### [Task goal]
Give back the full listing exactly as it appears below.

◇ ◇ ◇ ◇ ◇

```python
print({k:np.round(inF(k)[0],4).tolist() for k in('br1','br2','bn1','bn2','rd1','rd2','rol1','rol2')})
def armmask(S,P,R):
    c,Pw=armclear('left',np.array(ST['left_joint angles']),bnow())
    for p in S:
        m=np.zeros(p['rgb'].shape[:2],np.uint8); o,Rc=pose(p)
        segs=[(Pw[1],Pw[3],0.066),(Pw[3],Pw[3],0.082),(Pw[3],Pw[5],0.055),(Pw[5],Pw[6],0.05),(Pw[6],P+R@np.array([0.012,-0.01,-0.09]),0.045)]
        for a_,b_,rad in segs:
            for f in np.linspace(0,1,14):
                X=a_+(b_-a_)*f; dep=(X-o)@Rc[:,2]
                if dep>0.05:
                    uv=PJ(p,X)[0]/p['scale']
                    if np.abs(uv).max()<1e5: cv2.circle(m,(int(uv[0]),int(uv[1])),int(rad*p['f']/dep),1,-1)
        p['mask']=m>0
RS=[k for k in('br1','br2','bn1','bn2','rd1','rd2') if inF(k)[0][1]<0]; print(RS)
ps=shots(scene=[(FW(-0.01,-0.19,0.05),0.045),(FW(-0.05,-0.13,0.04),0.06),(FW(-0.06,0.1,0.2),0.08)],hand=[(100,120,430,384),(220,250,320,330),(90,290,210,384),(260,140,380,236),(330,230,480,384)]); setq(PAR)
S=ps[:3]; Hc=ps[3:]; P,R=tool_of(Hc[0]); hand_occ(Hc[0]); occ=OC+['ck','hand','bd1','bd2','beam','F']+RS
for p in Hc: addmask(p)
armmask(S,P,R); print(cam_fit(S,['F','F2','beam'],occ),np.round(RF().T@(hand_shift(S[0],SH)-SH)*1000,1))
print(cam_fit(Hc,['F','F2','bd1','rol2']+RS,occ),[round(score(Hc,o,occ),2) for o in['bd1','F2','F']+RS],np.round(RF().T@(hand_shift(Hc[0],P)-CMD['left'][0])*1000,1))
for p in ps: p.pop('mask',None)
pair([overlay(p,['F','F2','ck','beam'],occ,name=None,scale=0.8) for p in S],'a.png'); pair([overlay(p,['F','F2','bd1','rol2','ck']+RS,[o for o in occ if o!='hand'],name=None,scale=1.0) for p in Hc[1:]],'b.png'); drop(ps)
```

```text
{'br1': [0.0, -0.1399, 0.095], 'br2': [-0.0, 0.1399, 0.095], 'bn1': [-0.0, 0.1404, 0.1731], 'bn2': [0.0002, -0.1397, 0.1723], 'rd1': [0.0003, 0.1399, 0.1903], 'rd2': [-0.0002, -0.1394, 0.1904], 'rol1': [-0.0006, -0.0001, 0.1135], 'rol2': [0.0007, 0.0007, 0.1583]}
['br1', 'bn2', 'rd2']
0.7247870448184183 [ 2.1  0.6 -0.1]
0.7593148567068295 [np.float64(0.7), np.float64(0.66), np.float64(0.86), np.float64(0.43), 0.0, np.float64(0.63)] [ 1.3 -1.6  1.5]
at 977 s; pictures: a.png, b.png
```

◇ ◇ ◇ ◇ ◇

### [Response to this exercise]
```python
print({k:np.round(inF(k)[0],4).tolist() for k in('br1','br2','bn1','bn2','rd1','rd2','rol1','rol2')})
def armmask(S,P,R):
    c,Pw=armclear('left',np.array(ST['left_joint angles']),bnow())
    for p in S:
        m=np.zeros(p['rgb'].shape[:2],np.uint8); o,Rc=pose(p)
        segs=[(Pw[1],Pw[3],0.066),(Pw[3],Pw[3],0.082),(Pw[3],Pw[5],0.055),(Pw[5],Pw[6],0.05),(Pw[6],P+R@np.array([0.012,-0.01,-0.09]),0.045)]
        for a_,b_,rad in segs:
            for f in np.linspace(0,1,14):
                X=a_+(b_-a_)*f; dep=(X-o)@Rc[:,2]
                if dep>0.05:
                    uv=PJ(p,X)[0]/p['scale']
                    if np.abs(uv).max()<1e5: cv2.circle(m,(int(uv[0]),int(uv[1])),int(rad*p['f']/dep),1,-1)
        p['mask']=m>0
RS=[k for k in('br1','br2','bn1','bn2','rd1','rd2') if inF(k)[0][1]<0]; print(RS)
ps=shots(scene=[(FW(-0.01,-0.19,0.05),0.045),(FW(-0.05,-0.13,0.04),0.06),(FW(-0.06,0.1,0.2),0.08)],hand=[(100,120,430,384),(220,250,320,330),(90,290,210,384),(260,140,380,236),(330,230,480,384)]); setq(PAR)
S=ps[:3]; Hc=ps[3:]; P,R=tool_of(Hc[0]); hand_occ(Hc[0]); occ=OC+['ck','hand','bd1','bd2','beam','F']+RS
for p in Hc: addmask(p)
armmask(S,P,R); print(cam_fit(S,['F','F2','beam'],occ),np.round(RF().T@(hand_shift(S[0],SH)-SH)*1000,1))
print(cam_fit(Hc,['F','F2','bd1','rol2']+RS,occ),[round(score(Hc,o,occ),2) for o in['bd1','F2','F']+RS],np.round(RF().T@(hand_shift(Hc[0],P)-CMD['left'][0])*1000,1))
for p in ps: p.pop('mask',None)
pair([overlay(p,['F','F2','ck','beam'],occ,name=None,scale=0.8) for p in S],'a.png'); pair([overlay(p,['F','F2','bd1','rol2','ck']+RS,[o for o in occ if o!='hand'],name=None,scale=1.0) for p in Hc[1:]],'b.png'); drop(ps)
```

```text
{'br1': [0.0, -0.1399, 0.095], 'br2': [-0.0, 0.1399, 0.095], 'bn1': [-0.0, 0.1404, 0.1731], 'bn2': [0.0002, -0.1397, 0.1723], 'rd1': [0.0003, 0.1399, 0.1903], 'rd2': [-0.0002, -0.1394, 0.1904], 'rol1': [-0.0006, -0.0001, 0.1135], 'rol2': [0.0007, 0.0007, 0.1583]}
['br1', 'bn2', 'rd2']
0.7247870448184183 [ 2.1  0.6 -0.1]
0.7593148567068295 [np.float64(0.7), np.float64(0.66), np.float64(0.86), np.float64(0.43), 0.0, np.float64(0.63)] [ 1.3 -1.6  1.5]
at 977 s; pictures: a.png, b.png
```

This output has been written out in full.